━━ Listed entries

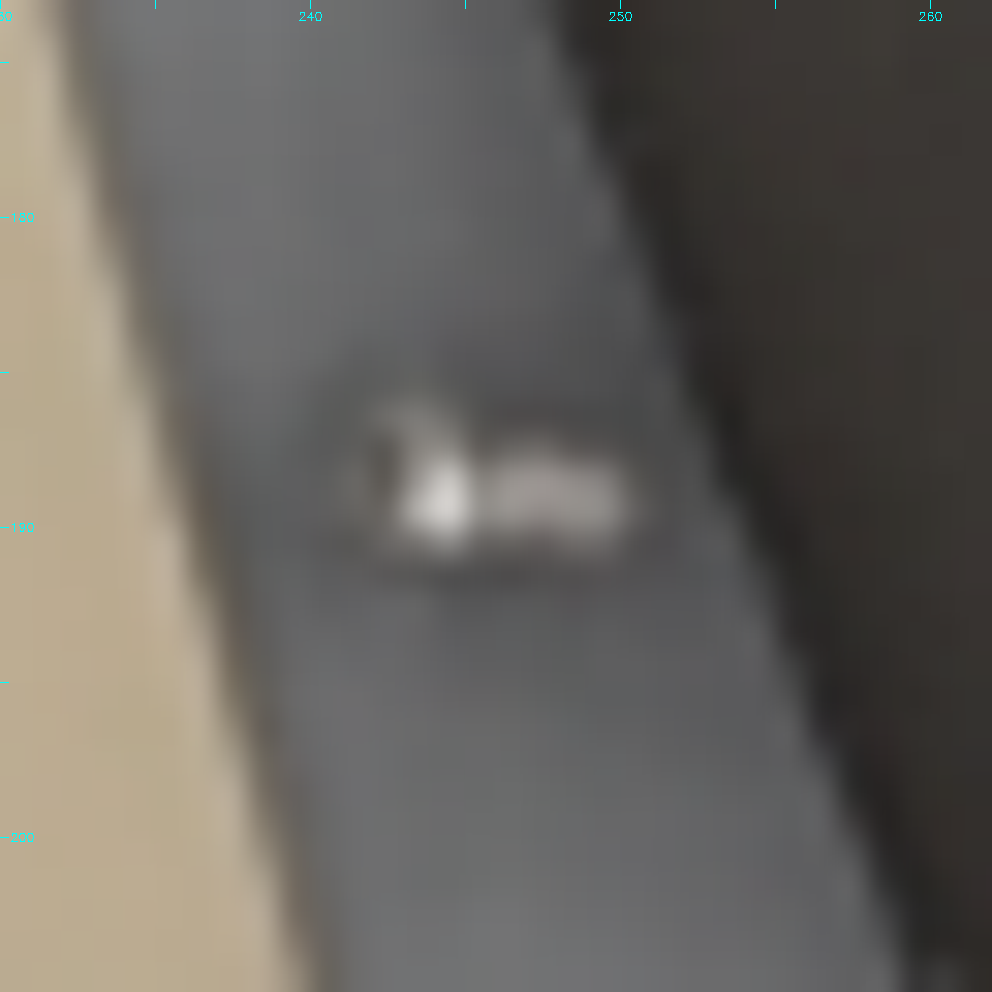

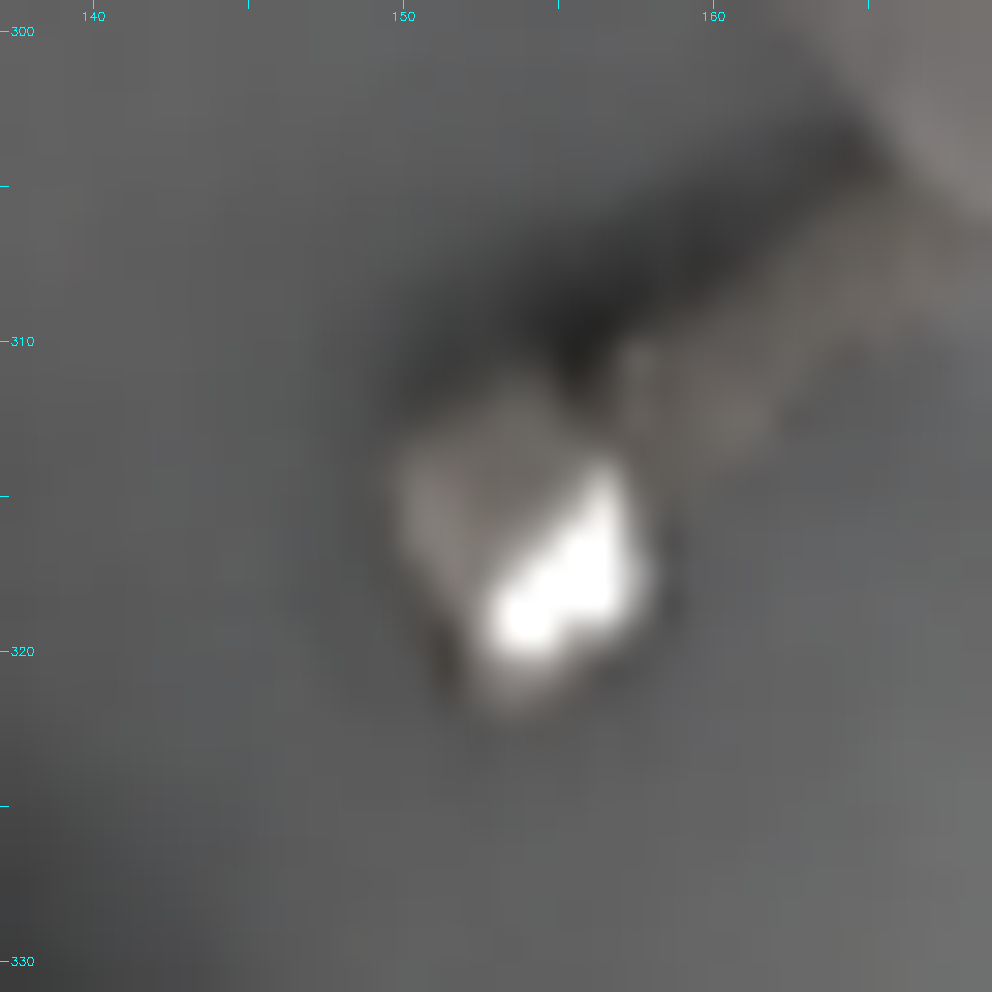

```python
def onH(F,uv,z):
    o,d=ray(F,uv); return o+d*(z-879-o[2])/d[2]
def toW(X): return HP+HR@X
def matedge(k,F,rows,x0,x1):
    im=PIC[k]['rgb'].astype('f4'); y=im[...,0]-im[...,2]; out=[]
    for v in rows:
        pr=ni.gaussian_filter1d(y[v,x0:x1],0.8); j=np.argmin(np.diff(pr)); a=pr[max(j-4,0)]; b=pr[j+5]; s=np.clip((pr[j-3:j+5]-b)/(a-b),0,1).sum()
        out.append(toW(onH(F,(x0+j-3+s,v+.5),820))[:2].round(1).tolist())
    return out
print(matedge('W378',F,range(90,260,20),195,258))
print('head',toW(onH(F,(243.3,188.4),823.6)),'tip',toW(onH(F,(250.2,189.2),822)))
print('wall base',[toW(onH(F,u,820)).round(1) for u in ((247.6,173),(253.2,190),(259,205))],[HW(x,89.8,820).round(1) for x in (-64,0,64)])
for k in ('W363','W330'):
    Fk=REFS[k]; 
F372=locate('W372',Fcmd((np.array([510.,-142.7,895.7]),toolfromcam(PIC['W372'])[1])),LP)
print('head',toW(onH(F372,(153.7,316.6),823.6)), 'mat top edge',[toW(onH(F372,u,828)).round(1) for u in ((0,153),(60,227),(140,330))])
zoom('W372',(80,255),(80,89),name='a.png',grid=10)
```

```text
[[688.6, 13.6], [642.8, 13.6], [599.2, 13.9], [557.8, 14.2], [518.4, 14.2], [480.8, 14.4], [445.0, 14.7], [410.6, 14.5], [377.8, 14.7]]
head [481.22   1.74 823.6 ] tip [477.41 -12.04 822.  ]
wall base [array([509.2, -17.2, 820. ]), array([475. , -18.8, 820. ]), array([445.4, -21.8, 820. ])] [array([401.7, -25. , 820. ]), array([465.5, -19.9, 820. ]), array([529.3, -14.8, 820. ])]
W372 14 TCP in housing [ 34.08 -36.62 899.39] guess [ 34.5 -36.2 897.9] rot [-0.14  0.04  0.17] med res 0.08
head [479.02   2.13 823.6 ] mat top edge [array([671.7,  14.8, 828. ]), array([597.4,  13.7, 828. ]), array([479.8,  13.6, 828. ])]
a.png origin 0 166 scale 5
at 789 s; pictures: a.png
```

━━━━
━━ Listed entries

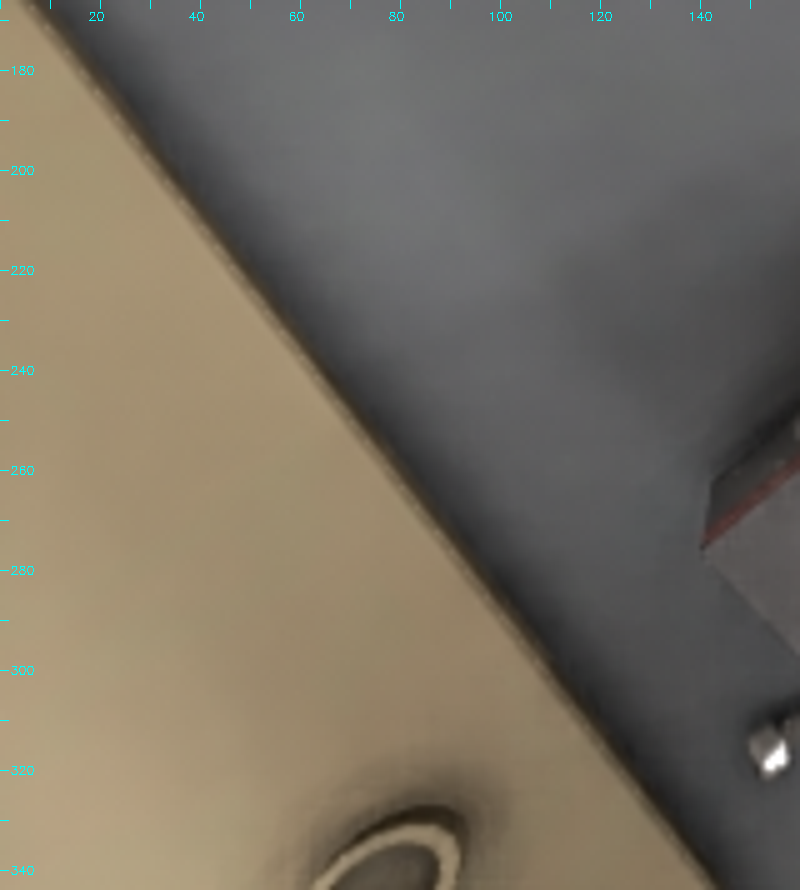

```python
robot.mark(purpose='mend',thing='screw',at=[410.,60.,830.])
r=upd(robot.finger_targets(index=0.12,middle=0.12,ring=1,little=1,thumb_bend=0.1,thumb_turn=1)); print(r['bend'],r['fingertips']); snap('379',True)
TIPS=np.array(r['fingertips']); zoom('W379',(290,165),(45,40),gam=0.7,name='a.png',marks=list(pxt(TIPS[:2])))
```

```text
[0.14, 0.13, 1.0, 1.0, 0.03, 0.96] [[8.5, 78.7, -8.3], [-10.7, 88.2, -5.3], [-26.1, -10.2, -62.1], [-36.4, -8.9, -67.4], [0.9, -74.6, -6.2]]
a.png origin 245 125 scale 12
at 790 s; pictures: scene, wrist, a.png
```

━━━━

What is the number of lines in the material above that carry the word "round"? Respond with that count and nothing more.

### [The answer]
3